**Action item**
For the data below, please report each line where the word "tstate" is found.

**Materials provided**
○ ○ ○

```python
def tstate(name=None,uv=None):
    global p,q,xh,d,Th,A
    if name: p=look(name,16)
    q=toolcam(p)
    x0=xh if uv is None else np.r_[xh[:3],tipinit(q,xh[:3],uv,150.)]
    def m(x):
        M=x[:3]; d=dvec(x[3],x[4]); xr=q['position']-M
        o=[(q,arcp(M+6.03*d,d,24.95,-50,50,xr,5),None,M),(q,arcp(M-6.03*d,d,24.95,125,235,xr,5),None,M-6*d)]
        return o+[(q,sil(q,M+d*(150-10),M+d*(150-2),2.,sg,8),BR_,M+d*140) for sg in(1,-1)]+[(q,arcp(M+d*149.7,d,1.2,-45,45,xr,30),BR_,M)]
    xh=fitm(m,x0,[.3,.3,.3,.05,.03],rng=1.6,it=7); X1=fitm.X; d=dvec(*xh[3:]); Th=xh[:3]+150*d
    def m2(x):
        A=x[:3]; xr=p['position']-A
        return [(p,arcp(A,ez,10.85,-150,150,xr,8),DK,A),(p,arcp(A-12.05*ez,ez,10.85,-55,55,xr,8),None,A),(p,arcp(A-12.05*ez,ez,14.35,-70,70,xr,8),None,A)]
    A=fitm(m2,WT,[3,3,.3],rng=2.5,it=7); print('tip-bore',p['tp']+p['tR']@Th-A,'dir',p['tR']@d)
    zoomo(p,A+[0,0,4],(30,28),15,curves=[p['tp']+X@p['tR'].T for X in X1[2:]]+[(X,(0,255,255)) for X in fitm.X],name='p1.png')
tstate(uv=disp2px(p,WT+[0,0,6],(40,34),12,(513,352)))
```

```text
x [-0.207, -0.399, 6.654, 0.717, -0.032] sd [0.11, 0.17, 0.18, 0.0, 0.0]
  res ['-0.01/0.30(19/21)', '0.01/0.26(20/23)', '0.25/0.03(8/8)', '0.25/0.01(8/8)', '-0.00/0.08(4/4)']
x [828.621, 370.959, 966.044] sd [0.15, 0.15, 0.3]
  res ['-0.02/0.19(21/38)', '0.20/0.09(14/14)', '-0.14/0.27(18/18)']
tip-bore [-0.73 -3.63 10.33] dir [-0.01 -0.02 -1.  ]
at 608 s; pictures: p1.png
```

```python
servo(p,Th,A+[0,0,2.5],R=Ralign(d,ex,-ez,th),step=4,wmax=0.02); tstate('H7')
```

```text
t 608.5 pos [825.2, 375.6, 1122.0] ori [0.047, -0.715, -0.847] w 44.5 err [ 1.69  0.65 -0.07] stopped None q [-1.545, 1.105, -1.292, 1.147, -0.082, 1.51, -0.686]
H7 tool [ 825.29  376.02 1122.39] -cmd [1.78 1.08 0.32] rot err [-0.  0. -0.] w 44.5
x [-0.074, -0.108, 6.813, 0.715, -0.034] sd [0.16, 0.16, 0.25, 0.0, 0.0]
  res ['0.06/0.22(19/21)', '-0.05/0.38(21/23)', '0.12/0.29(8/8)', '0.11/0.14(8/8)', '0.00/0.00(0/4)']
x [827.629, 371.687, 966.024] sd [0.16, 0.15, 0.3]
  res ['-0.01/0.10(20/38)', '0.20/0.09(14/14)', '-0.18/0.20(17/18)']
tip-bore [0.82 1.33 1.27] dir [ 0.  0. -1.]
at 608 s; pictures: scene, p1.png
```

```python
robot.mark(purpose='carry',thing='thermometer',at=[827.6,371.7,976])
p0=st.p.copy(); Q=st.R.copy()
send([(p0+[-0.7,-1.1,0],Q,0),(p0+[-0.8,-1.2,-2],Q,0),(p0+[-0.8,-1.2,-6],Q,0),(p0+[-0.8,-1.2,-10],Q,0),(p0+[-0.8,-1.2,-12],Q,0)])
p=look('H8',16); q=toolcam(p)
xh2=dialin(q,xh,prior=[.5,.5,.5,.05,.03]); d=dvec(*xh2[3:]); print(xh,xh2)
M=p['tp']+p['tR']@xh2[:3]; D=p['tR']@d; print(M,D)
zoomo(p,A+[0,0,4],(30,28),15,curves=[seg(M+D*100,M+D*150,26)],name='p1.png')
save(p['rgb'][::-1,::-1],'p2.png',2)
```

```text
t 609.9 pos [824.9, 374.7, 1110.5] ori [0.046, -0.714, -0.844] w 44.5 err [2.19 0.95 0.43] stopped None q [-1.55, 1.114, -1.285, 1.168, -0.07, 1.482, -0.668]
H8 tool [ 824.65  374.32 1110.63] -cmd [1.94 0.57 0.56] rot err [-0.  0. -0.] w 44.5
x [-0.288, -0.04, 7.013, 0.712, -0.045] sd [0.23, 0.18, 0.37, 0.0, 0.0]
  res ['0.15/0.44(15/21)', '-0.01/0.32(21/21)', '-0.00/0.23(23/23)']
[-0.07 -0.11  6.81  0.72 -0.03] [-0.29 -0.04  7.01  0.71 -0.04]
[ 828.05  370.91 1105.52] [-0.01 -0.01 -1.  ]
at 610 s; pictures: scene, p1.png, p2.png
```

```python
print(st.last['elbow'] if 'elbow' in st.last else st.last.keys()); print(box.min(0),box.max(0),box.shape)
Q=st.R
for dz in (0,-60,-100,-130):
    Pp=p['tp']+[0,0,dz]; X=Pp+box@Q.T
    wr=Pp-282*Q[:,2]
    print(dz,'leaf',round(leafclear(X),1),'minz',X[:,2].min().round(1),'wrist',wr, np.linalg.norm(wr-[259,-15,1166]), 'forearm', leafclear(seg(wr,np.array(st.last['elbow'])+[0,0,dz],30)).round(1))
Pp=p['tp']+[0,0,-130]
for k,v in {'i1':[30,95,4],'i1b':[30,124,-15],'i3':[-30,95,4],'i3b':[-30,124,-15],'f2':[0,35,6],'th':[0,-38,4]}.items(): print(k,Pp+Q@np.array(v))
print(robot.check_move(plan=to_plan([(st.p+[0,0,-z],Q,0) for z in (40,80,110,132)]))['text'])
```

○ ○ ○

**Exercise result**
def tstate(name=None,uv=None):
tstate(uv=disp2px(p,WT+[0,0,6],(40,34),12,(513,352)))
servo(p,Th,A+[0,0,2.5],R=Ralign(d,ex,-ez,th),step=4,wmax=0.02); tstate('H7')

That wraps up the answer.